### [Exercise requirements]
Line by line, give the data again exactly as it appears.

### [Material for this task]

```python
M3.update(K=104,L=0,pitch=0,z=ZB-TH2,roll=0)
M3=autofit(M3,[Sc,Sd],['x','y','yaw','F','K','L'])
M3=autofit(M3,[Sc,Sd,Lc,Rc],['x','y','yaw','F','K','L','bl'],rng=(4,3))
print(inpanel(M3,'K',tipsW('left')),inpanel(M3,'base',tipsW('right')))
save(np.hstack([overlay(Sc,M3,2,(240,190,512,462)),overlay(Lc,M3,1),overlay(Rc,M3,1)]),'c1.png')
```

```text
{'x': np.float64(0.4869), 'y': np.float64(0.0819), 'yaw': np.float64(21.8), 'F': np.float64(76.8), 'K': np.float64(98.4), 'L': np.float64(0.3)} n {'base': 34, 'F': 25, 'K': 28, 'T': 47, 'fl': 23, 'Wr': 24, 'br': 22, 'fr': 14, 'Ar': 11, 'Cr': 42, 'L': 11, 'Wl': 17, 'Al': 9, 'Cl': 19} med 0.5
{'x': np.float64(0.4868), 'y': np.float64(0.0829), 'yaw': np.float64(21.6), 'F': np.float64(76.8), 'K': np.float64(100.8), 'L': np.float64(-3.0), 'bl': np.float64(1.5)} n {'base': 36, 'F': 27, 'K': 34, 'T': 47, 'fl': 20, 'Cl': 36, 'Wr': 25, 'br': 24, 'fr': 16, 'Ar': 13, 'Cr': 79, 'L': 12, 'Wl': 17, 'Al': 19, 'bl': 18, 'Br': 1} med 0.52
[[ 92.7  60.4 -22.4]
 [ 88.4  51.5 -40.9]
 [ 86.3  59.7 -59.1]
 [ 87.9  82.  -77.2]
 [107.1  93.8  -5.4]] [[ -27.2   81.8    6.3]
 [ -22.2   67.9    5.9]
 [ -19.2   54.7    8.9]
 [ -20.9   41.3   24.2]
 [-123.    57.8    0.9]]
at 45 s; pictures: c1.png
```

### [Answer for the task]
```python
M3.update(K=104,L=0,pitch=0,z=ZB-TH2,roll=0)
M3=autofit(M3,[Sc,Sd],['x','y','yaw','F','K','L'])
M3=autofit(M3,[Sc,Sd,Lc,Rc],['x','y','yaw','F','K','L','bl'],rng=(4,3))
print(inpanel(M3,'K',tipsW('left')),inpanel(M3,'base',tipsW('right')))
save(np.hstack([overlay(Sc,M3,2,(240,190,512,462)),overlay(Lc,M3,1),overlay(Rc,M3,1)]),'c1.png')
```

```text
{'x': np.float64(0.4869), 'y': np.float64(0.0819), 'yaw': np.float64(21.8), 'F': np.float64(76.8), 'K': np.float64(98.4), 'L': np.float64(0.3)} n {'base': 34, 'F': 25, 'K': 28, 'T': 47, 'fl': 23, 'Wr': 24, 'br': 22, 'fr': 14, 'Ar': 11, 'Cr': 42, 'L': 11, 'Wl': 17, 'Al': 9, 'Cl': 19} med 0.5
{'x': np.float64(0.4868), 'y': np.float64(0.0829), 'yaw': np.float64(21.6), 'F': np.float64(76.8), 'K': np.float64(100.8), 'L': np.float64(-3.0), 'bl': np.float64(1.5)} n {'base': 36, 'F': 27, 'K': 34, 'T': 47, 'fl': 20, 'Cl': 36, 'Wr': 25, 'br': 24, 'fr': 16, 'Ar': 13, 'Cr': 79, 'L': 12, 'Wl': 17, 'Al': 19, 'bl': 18, 'Br': 1} med 0.52
[[ 92.7  60.4 -22.4]
 [ 88.4  51.5 -40.9]
 [ 86.3  59.7 -59.1]
 [ 87.9  82.  -77.2]
 [107.1  93.8  -5.4]] [[ -27.2   81.8    6.3]
 [ -22.2   67.9    5.9]
 [ -19.2   54.7    8.9]
 [ -20.9   41.3   24.2]
 [-123.    57.8    0.9]]
at 45 s; pictures: c1.png
```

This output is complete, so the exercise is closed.